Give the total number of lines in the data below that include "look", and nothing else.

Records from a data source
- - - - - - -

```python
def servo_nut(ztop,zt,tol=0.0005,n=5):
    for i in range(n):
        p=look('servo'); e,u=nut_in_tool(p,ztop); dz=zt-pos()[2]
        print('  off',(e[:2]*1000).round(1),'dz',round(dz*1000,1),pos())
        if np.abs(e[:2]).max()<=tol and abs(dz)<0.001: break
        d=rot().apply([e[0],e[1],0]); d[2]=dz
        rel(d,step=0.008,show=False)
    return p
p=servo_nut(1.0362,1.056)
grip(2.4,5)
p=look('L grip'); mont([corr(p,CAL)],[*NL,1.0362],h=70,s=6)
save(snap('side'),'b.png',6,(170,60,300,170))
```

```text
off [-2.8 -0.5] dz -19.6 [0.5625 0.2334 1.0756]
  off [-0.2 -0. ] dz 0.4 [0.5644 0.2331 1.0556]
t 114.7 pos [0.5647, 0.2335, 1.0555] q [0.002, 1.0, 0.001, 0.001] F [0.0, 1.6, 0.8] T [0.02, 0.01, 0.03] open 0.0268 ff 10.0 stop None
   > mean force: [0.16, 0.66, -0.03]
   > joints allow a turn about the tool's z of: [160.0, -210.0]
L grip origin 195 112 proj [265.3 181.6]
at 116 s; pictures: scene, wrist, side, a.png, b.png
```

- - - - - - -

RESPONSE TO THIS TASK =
2